May 18, 2007 The Pump Handle 0Comment

When MSHA issued its 190-page report last week on the January 2006 Sago Mine disaster, most of the press focused on the agency’s conclusion that a lightning strike was the “most likely ignition source” for the explosion.  Readers should not forget however, that 29 coal miners were underground at the time of the explosion.  Only one (Mr.

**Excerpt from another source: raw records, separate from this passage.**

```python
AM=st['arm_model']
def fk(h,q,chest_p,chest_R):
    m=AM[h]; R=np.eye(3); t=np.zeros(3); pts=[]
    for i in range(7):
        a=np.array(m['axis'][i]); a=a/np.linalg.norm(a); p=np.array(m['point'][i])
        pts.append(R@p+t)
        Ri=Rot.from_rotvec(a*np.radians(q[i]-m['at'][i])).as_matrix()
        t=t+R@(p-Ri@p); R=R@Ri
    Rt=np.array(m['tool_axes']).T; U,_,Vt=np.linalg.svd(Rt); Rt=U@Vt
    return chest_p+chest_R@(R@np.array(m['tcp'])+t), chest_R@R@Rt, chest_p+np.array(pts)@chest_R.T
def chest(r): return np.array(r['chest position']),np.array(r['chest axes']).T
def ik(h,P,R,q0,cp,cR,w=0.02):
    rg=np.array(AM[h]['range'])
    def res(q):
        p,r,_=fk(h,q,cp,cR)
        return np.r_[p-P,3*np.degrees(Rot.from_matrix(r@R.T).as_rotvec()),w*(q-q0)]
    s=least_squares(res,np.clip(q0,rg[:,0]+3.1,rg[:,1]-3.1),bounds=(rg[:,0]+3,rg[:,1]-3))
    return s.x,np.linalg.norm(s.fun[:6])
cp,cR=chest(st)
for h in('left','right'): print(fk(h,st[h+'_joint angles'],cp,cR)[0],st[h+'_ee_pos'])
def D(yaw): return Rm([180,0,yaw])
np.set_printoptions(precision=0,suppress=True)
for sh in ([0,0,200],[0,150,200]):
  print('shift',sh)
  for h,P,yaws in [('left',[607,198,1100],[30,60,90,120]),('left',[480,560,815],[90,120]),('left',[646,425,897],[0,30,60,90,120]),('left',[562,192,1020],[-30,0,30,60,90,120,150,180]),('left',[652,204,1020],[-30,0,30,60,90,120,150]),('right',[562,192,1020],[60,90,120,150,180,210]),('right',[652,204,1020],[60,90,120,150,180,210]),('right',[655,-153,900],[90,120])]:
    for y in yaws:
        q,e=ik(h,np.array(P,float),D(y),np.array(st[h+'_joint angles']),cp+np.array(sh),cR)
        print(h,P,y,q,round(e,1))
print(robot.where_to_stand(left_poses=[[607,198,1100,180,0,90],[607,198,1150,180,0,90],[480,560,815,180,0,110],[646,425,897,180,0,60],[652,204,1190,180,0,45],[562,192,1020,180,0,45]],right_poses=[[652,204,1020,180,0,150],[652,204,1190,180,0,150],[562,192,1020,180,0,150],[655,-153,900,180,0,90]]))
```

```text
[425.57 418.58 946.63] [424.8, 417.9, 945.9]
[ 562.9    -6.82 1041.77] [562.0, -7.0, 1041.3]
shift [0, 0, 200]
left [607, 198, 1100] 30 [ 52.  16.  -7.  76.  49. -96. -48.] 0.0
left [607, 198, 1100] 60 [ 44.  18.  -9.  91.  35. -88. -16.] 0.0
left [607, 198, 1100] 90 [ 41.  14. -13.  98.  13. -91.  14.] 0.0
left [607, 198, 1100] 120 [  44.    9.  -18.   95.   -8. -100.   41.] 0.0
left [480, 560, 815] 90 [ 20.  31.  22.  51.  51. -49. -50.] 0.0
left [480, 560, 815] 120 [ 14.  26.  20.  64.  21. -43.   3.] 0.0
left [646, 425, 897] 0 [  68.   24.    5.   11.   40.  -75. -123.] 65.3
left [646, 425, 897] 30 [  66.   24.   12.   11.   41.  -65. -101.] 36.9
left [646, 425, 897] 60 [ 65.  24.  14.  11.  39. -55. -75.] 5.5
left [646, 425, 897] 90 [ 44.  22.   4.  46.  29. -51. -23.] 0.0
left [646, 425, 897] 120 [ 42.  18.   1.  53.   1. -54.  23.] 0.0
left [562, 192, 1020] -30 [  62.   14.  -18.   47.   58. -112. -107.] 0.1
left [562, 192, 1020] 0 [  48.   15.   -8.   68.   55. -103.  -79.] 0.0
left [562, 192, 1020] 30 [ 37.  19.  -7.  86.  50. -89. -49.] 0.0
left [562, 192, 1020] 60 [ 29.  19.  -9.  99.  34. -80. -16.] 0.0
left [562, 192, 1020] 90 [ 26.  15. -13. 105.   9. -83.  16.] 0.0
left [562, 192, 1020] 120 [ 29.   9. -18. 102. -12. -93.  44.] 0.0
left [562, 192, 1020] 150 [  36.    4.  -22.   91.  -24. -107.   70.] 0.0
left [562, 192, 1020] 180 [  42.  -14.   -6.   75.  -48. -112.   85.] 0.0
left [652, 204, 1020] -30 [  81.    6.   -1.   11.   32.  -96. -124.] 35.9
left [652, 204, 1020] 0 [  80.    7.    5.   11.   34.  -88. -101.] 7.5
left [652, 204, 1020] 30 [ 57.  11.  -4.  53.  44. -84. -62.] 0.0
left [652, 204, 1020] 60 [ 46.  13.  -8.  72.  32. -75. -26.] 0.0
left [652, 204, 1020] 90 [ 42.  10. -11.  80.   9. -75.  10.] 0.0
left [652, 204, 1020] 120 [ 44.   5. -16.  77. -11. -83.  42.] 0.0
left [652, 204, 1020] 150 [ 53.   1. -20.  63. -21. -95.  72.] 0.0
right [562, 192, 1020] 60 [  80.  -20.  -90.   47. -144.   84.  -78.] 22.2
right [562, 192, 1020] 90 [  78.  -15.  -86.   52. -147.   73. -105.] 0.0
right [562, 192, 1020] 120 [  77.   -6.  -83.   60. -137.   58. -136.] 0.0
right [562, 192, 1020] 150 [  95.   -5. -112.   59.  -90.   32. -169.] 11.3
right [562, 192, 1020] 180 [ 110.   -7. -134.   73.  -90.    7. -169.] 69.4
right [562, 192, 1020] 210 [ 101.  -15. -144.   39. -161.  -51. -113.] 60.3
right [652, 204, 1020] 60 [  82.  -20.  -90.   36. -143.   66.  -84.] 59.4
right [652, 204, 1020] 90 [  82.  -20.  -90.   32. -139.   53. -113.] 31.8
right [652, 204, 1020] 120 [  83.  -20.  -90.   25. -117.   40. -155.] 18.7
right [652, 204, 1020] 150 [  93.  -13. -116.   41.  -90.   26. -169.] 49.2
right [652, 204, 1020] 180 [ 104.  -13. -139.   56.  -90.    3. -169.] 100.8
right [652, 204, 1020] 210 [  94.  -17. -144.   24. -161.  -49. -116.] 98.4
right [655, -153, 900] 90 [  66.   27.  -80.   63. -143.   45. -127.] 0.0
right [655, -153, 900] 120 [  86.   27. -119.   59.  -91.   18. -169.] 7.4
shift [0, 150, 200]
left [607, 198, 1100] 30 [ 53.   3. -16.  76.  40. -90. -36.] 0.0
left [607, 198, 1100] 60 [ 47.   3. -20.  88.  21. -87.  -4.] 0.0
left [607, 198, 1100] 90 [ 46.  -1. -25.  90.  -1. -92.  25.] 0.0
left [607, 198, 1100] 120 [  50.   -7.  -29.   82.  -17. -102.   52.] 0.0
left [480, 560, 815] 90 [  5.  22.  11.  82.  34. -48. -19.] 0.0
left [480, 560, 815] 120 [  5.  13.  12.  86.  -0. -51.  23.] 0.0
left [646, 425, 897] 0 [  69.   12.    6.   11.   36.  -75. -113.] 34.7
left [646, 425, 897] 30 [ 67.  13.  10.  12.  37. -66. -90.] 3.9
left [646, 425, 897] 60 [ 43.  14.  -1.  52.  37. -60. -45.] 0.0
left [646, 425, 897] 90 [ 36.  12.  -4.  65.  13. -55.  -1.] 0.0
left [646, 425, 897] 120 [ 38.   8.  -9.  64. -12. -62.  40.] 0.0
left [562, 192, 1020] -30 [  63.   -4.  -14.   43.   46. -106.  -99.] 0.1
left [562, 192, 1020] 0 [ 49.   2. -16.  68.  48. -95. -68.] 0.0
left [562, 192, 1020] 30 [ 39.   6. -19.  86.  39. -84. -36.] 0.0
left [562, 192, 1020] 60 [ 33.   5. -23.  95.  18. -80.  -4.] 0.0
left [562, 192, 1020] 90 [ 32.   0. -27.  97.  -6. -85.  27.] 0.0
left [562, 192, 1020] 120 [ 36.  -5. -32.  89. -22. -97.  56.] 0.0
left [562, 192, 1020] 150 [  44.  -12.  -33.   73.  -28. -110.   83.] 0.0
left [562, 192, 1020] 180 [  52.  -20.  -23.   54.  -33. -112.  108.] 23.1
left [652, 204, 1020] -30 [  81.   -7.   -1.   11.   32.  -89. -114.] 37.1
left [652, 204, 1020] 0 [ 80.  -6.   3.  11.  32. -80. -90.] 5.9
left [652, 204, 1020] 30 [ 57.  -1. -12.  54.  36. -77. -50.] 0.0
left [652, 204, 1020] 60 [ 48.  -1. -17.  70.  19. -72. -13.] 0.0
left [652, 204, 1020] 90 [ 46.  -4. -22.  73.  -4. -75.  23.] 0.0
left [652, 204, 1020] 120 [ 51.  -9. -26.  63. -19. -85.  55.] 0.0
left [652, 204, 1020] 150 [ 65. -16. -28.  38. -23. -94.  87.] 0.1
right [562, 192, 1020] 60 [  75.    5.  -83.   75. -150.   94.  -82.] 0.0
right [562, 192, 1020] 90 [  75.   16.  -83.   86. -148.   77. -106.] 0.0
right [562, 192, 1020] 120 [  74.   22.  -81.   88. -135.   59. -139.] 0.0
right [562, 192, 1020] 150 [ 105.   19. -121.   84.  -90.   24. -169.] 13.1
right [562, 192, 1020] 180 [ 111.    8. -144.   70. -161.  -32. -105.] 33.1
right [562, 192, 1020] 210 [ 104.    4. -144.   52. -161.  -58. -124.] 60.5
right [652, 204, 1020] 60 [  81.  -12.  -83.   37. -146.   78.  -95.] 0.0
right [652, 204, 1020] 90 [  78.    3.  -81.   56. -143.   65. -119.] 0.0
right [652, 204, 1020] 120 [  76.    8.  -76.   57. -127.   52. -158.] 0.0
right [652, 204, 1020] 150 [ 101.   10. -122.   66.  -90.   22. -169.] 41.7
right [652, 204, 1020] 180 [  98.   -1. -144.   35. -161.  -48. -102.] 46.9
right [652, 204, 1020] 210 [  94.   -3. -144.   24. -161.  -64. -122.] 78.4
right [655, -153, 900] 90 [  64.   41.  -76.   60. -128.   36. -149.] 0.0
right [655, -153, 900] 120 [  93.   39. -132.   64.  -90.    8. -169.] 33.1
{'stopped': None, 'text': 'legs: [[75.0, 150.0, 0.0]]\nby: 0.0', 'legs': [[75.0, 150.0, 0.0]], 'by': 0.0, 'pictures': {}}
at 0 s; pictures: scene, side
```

Terry Helms) was immediately and seriously injured from the powerful blast (an estimated 93 psi) which destroyed, and in some cases pulverized, the seals built to partition an abandoned section of the mine from the active area.  The other 28 miners tried to escape the mine, and 12 men eventually perished from carbon monoxide poisoning.

Lightning didn’t kill our guys,” said Geraldine Bruso (sister of deceased Sago miner Jerry Groves) “it was the rescue, the equipment, the whole breakdown of the system.” 

A breakdown of the system indeed, and the problems persist.  How so?  Here’s just one example: MSHA only issued a $60 penalty to the mine operator for all the documented problems related to the miners’ self-contained self-rescuers (SCSRs).   If that isn’t an example of a broken enforcement system, I don’t know what is. 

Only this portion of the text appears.